Der Landesverband reagierte, wie die Mopo meldet, umgehend und gab bekannt: "Sarah Rambatz wird aufgrund dieses Vorfalls von ihrem Listenplatz in Hamburg zurücktreten". Bundessprecher Hendrik Thalheim kommentierte: "Dieser Post war eine seltene Dummheit und Geschmacklosigkeit" und erwähnte, dass die Kandidatin aufgrund ihres Listenplatzes sowieso kaum eine Chance gehabt hätte, in den Bundestag einzuziehen.

Sarah Rambatz selber nannte ihren Post eine Mischung aus "Unbedarftheit und eigensinniger Ironie". Nun klagt sie, dass sie Anfeindungen, sogar Morddrohungen erhält, zu ihrem Schutz würden gelegentlich Polizeifahrzeuge an ihrem Haus vorbeifahren, sie sei "völlig fertig".

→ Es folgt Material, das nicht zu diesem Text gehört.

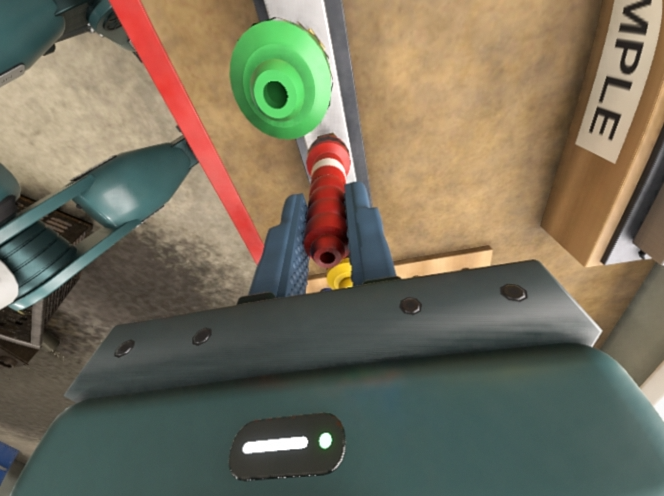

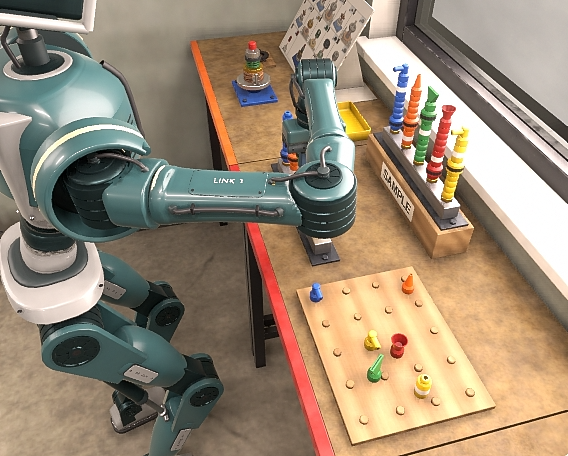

Ein unbedeutender Einzelfall? So will es der SpitzenkandidatFabio de Masi darstellen, der im NDR erklärte, er bekomme "das kalte Kotzen" – das sei keine linke Position. Es sei ein absoluter Einzelfall. Ist es das wirklich?

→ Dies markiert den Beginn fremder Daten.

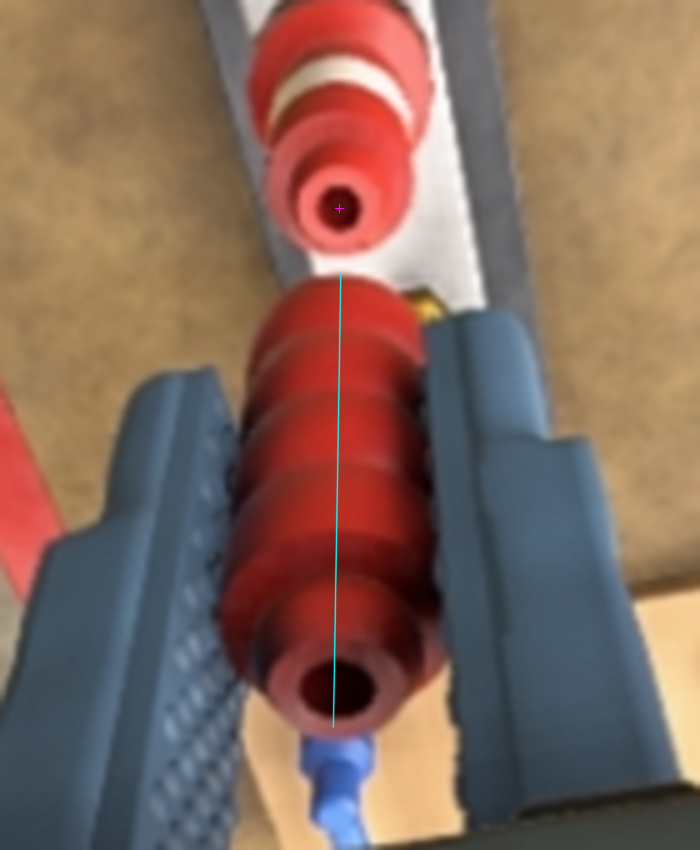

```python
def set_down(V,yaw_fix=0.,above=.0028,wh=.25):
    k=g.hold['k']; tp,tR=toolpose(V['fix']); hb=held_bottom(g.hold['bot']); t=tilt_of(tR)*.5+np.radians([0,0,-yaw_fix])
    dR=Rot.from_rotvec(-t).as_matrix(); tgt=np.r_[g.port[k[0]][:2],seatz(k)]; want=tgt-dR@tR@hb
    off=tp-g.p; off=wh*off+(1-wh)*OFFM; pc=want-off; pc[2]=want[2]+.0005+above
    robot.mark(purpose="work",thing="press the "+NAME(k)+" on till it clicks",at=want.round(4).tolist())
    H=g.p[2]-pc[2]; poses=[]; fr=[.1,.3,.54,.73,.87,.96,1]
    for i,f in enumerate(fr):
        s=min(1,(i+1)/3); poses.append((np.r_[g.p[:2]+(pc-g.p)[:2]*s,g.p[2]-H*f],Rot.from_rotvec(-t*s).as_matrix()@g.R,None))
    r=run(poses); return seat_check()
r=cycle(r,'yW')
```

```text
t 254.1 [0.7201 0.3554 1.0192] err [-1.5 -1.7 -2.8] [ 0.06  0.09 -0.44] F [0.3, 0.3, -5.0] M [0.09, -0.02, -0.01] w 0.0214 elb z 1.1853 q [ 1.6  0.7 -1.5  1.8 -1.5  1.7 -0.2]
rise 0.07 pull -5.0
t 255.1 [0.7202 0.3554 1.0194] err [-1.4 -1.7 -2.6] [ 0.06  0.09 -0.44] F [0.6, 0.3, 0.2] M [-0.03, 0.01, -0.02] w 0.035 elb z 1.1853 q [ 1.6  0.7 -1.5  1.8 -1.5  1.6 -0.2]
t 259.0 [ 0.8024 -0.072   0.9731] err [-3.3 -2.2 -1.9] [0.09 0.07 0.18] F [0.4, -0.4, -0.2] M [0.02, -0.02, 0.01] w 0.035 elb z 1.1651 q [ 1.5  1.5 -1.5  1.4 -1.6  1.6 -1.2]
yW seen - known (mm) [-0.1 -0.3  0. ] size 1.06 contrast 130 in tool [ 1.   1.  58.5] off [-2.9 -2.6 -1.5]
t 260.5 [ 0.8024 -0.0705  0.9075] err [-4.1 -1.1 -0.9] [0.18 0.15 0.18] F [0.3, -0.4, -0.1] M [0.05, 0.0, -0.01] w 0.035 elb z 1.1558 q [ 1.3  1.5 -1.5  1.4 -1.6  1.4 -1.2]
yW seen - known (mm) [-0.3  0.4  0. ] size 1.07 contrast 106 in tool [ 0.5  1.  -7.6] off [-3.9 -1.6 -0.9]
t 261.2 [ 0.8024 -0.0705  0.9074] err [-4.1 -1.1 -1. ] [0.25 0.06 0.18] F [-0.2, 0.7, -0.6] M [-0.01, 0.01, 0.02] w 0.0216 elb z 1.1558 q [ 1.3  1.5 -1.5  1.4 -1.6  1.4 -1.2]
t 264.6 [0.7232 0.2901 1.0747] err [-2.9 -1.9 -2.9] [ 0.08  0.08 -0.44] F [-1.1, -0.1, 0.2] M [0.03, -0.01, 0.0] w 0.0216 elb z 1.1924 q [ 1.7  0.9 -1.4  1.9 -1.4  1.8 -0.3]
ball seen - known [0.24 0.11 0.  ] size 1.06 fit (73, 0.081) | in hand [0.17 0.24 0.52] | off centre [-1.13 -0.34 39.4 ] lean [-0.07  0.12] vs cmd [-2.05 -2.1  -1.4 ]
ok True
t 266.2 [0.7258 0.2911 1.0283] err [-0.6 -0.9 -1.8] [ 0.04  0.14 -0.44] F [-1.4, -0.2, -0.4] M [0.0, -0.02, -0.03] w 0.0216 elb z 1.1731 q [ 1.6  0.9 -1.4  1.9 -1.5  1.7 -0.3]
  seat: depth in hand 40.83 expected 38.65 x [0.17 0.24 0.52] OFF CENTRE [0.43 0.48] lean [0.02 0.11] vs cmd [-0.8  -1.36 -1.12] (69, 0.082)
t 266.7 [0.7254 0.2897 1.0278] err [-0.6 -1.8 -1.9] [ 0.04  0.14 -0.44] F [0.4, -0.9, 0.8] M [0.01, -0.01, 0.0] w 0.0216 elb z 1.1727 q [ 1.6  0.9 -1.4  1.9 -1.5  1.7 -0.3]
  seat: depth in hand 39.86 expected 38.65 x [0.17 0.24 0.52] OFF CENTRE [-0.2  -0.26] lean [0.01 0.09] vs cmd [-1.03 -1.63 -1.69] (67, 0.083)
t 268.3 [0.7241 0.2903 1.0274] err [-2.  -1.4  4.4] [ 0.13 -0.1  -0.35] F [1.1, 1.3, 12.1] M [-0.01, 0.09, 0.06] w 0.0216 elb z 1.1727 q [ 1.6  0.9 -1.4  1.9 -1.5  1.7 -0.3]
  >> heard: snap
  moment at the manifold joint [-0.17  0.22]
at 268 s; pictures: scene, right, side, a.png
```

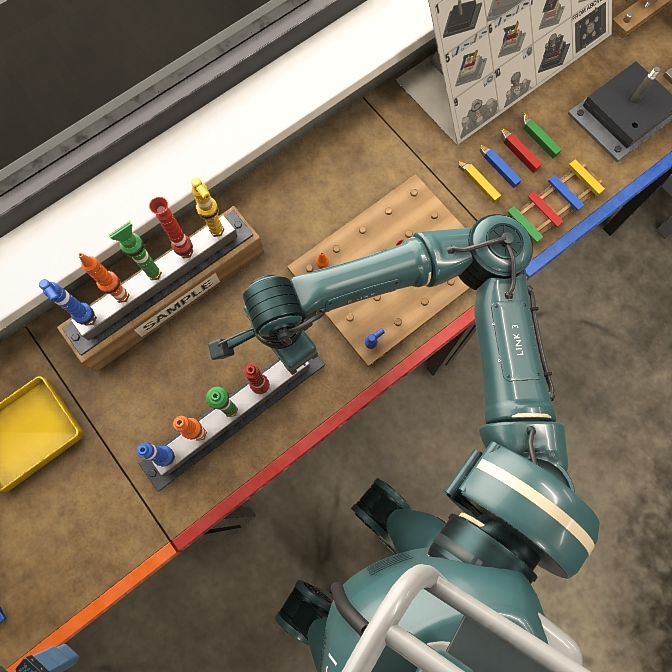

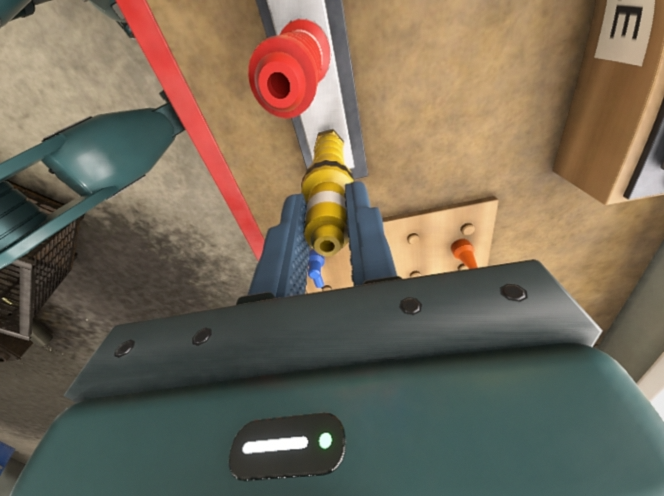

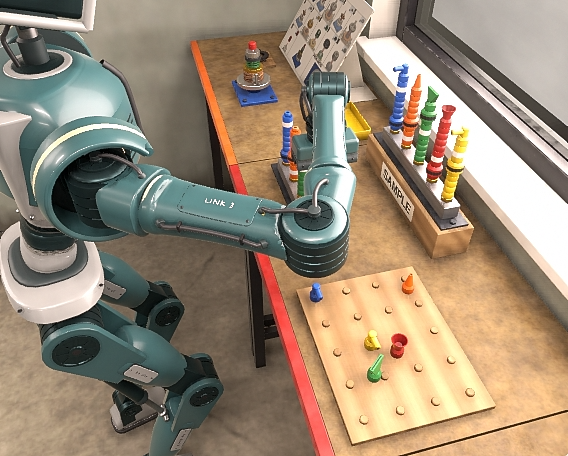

Nein. Es ist mehr als nur eine Mode unter Linken, den Deutschen den Tod zu wünschen: Es ist eine tragende Säule ihrer Weltanschauung – und ihrer Politik. In der linken Szene kommen solche Äußerungen immer gut an und gehören zum Umgangston.

Erinnert sei an den inzwischen in der Türkei inhaftierten Skandal-Journalisten Deniz Yücel, der in der taz schrieb: "Der baldige Abgang der Deutschen aber ist Völkersterben von seiner schönsten Seite." Selbst von der deutschen Sprache, die Aydan Özuguz immerhin als "Kultur" anerkennt, hält er nichts: "Im Interesse der deutschen Sprache können die Deutschen gar nicht schnell genug die Biege machen."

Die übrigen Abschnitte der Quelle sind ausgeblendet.